Beyond the collections of familial rights, lie the vast communal property i.e., the virgin forest where hunting and trapping activities are carried out; plants are harvested for food, medicines and other household needs; and timber of superior quality is sought for housing, boat and construction materials. Water bodies, including lakes, rivers and seas, may also be communally owned or managed.
For communities who historically did not engage in agriculture, such as the Batek of Peninsular Malaysia and the Penan of Sarawak, their territories would consist entirely of forested areas. Their hunting, fishing and gathering activities will be based upon the seasonal cycles of plant harvesting, wild tree fruiting and movements of wildlife, relocating around three to four times annually within their territories.Last but not least, indigenous customary territories also naturally harbour special niches of great spiritual significance. These areas may consist of naturally occurring geographical features, from mountains, hills to rocks, boulders, caves and swamps; water bodies; and burial grounds.
Conclusion: Abandoning the language of ignorance
The violations of the indigenous customary land rights around the world have often taken place within a language that constantly attempts to ignore the organised, efficient, rational and sustainable use of land, forests and natural resources of indigenous peoples. This ignorance is dangerous for both the community and the world at large. The industrialised world has so much to learn from them; the last ones still standing against its unrestrained exploitation of ecosystems and communities, just so private wealth could be hoarded for the few.
Today, the indigenous way of life continues to be suggested as unproductive and wasteful, lacking in long-term planning and strategy. A favourite insinuation of Malaysian bureaucrats and politicians is the use of tanah rayau or literally, roaming land, to describe the indigenous communal forest. This term is in fact absent in the vocabulary of all indigenous languages. It is deeply racist and offensive. Unfortunately, it has been used so liberally, openly and repeatedly; even those with good intentions may begin to adopt its usage.

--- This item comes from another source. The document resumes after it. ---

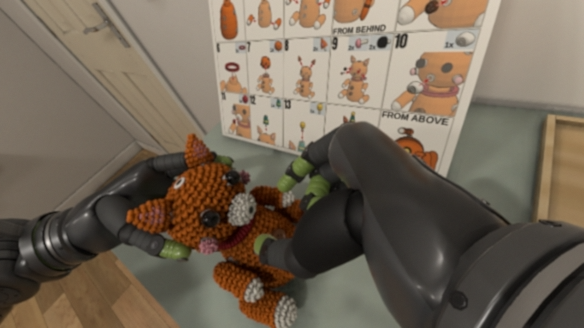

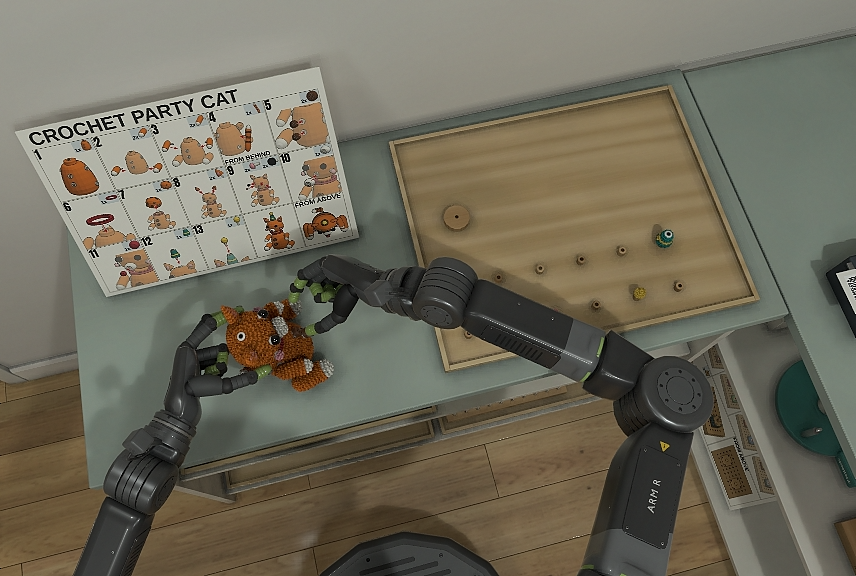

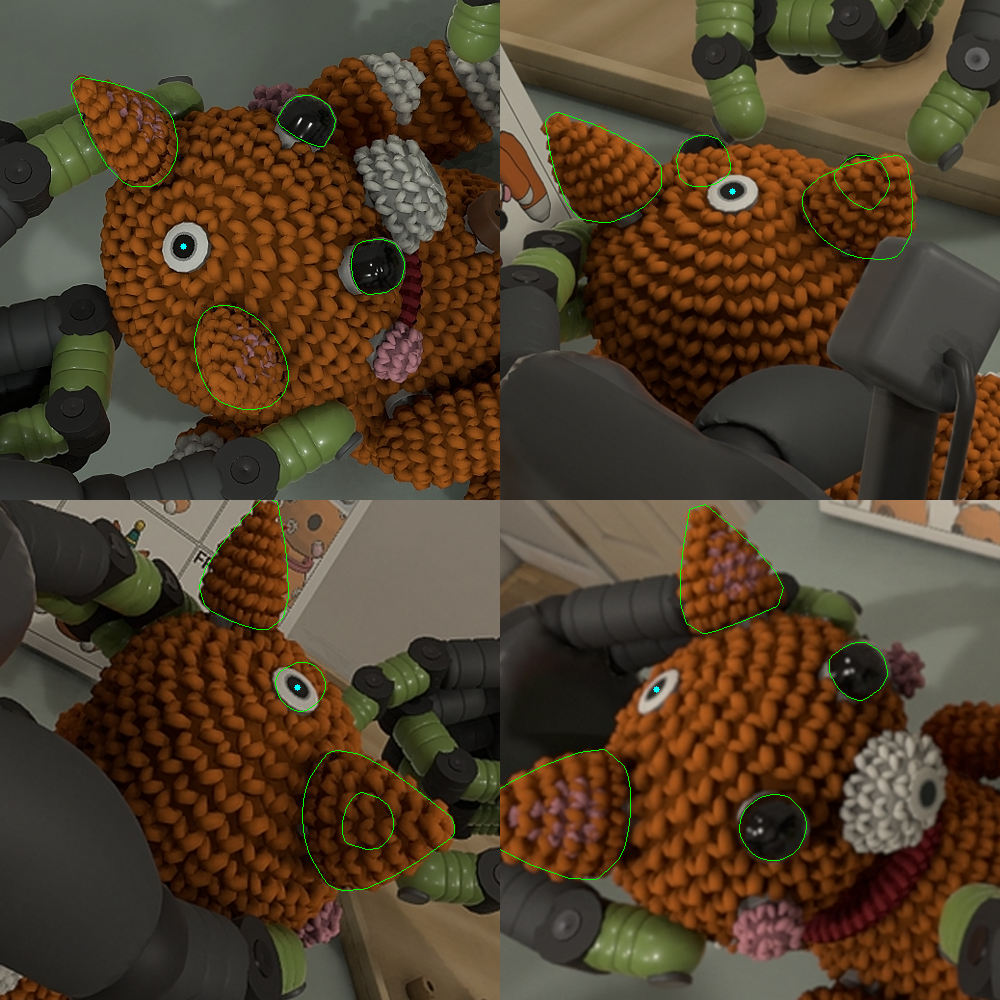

No community in history could ever survive by roaming aimlessly, lest they would have perished. In fact, it is the modern, industrialised world that is deeply disorganised, inefficient, irrational and unsustainable. We are unproductive because we are wasteful. Our greed roams aimlessly in seek of infinite growth and profits, lacking in any long-term planning and strategy for our future generations.
Although we have yet to perish, it sure does look like we are getting there soon enough.